Nous connaissons probablement tous les grands problèmes de l’application insuffisante de la loi. Le détenteur d’un animal peut se défendre en prenant un avocat. Mais l’animal reste “sans voix” dans la procédure pénale, il ne peut pas s’exprimer s’il n’y a personne pour le défendre devant le juge. Il devrait donc être protégé. De plus, les punitions sont souvent ridiculement faibles et incompréhensibles pour le grand public.

Le juge est tenu à la loi. Celle-ci interdit la souffrance qui n’est pas nécessaire. Mais comment le juge peut-il prendre la bonne décision ? En l’absence de contrôle, les choses n’avancent pas. Si on ne contrôle pas les devoirs à l’école, par exemple, les enfants arrêtent de les faire. Les pouvoirs publics sont trop faibles pour défendre la cause des animaux et trop souvent sous la pression des détenteurs. Il faut disposer d’un contrepoids pour les animaux !

Avec l’office que nous avons créé en 1991 pour le canton de Zurich, l’on observe plus de cas, plus de punitions, de meilleures motivations des offices vétérinaires, des procureurs et des juges. C’est un succès. Il est triste qu’en révisant le Code de procédure pénale cet avocat n’ait plus trouvé de place et que l’office ait été barrée en 2010, mais il n’est plus aussi nécessaire à Zurich, puisque le même rôle dans les procédures pénales est repris par la direction de la santé du canton. Il existe donc une bonne raison pour que les vétérinaires soutiennent de tels avocats pour animaux, dans chaque département.

Pourquoi les juges s’occupent-ils d’un cas de maltraitance d’un animal ? Les offices vétérinaires ne sont pas intéressés par le fait de saisir les tribunaux pour défendre l’animal, contre le propriétaire.
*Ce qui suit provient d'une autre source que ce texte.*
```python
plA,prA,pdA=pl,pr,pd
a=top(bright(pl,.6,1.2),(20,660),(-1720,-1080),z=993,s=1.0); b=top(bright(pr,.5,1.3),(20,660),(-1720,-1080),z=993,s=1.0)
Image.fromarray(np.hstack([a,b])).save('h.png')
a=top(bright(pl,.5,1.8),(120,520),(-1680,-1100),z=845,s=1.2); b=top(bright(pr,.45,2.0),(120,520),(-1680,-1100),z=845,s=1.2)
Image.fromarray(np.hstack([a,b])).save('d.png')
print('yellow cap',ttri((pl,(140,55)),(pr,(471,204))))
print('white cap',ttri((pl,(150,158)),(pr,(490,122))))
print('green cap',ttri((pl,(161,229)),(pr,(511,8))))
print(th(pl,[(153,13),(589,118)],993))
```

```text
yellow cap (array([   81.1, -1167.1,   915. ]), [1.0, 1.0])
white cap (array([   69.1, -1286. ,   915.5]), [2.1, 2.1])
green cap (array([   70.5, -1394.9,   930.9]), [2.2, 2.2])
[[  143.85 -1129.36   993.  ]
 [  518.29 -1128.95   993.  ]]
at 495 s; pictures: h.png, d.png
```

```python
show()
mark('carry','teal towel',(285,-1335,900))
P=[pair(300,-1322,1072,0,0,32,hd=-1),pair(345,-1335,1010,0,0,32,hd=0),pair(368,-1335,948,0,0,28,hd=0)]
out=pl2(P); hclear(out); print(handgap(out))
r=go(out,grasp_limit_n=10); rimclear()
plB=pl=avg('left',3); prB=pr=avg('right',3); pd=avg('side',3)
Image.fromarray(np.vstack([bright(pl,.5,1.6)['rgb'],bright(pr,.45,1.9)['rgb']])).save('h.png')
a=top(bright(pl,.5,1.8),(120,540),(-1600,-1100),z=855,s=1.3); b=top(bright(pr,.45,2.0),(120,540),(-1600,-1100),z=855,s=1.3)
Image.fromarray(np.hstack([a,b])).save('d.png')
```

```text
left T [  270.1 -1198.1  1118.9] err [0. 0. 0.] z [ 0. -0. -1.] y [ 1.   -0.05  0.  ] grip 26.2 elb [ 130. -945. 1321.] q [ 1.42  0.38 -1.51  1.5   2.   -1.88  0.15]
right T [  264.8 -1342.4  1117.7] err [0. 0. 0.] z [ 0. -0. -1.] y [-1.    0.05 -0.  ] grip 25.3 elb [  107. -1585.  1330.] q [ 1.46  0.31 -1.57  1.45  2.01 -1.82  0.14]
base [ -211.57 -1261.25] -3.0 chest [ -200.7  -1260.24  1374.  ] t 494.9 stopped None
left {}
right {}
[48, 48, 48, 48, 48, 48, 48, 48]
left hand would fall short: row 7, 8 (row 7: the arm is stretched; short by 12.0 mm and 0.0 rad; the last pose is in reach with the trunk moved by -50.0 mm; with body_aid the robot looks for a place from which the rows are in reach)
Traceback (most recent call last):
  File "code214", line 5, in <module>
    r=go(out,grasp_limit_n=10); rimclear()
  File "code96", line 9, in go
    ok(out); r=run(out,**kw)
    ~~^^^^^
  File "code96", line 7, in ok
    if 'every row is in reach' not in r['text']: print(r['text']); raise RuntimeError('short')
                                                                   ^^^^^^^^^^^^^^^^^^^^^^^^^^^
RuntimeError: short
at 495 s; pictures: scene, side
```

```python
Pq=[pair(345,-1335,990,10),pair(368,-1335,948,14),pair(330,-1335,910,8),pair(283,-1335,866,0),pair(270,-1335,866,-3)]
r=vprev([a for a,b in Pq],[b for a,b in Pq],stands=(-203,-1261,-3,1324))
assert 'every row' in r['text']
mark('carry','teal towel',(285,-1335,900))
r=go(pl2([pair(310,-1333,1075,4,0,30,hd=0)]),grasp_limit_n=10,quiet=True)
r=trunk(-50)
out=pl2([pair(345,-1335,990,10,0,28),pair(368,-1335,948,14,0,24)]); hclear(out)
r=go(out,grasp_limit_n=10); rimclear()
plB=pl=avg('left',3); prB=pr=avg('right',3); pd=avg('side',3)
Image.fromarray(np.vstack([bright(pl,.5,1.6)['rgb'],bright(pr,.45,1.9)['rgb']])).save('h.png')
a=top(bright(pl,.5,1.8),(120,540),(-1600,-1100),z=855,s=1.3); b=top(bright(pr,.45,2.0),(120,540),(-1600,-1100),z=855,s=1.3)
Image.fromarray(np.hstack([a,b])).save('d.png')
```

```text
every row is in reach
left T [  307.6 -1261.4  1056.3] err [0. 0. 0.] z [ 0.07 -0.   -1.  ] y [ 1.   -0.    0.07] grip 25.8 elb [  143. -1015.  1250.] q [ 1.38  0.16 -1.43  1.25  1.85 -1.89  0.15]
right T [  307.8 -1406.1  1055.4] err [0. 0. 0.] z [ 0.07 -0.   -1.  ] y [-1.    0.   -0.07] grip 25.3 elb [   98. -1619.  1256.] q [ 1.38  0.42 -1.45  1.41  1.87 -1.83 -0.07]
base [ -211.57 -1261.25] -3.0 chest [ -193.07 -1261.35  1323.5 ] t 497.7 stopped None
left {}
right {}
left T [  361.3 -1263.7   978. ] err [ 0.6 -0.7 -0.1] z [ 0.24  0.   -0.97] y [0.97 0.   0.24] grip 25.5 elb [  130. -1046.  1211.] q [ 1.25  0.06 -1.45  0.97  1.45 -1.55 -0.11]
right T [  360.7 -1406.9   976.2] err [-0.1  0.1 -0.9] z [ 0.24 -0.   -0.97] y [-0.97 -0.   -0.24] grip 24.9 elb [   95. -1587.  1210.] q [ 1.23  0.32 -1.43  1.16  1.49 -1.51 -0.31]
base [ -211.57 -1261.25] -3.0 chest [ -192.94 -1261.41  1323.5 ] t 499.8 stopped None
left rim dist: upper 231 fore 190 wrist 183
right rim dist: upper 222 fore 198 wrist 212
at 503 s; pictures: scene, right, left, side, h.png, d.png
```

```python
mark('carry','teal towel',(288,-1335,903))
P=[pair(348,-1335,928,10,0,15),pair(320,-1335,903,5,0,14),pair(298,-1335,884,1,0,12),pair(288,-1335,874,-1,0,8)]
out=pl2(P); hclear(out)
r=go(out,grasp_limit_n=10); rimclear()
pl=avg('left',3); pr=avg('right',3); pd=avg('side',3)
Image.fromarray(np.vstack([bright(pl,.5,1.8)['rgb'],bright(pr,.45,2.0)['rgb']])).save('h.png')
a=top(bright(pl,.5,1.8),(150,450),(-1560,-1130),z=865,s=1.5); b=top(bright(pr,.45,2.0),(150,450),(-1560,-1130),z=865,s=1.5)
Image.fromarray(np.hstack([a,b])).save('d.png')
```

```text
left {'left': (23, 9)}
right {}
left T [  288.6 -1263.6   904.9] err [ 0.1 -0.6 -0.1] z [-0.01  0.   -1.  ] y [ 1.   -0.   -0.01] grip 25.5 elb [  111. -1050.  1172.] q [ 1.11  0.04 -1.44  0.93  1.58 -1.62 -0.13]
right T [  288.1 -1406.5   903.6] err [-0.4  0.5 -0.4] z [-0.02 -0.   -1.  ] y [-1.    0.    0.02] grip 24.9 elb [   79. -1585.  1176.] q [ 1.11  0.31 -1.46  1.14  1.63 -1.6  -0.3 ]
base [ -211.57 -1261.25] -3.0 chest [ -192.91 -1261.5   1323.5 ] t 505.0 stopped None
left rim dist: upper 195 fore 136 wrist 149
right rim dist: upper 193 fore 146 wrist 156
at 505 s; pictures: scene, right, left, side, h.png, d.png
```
Le mot clé de la protection des animaux est la souffrance à éviter absolument si elle n’est pas nécessaire. La sensibilité est acceptée comme base de la protection de l’animal. Mais, aujourd’hui, tout cela ne suffit plus. En effet, le génie génétique, par exemple, peut générer des animaux comme des mouches avec 12 yeux, des poissons avec des gènes d’arbres pour les rendre plus résistants contre le froid ! Un nouveau monde de malfaisance s’ouvre non seulement avec les nouvelles technologies, mais aussi avec tous les systèmes modernes de détention d’animaux. Au-delà de sa capacité à souffrir, l’animal doit être pris au sérieux dans son intégrité et sa dignité ! Prenons l’exemple, certes choquant, de l’acte sexuel homme-animal, qui a été pendant longtemps légal en Suisse et qui l’est toujours en Allemagne, la raison en étant qu’une vache pénétrée ne souffre probablement pas. Mais a-t-elle été mise au monde pour être abusée légalement par des individus “louches” ? Nous pensons bien évidemment que non.

Par conséquent, la protection des animaux doit être prise au sérieux, comme c’est le cas en Suisse depuis 1992.

Antoine Goetschel est avocat spécialiste en droit animal, à Zurich, en Suisse, le seul canton a être doté d’un tel juriste, depuis 2007. Il est le premier et le seul avocat des animaux en Europe et dans le monde, et a déjà traité plus de 200 affaires relatives à leur protection. Antoine Goetschel est également l’auteur de plusieurs publications sur l’animal dans le droit. Il a créé la Fondation pour l’animal dans son droit (Tier im Recht) et est aussi président du GAL Projet, pour aider à créer et à promouvoir un cadre relatif aux animaux dans la loi, à l’échelle internationale (www.globalanimallaw.org).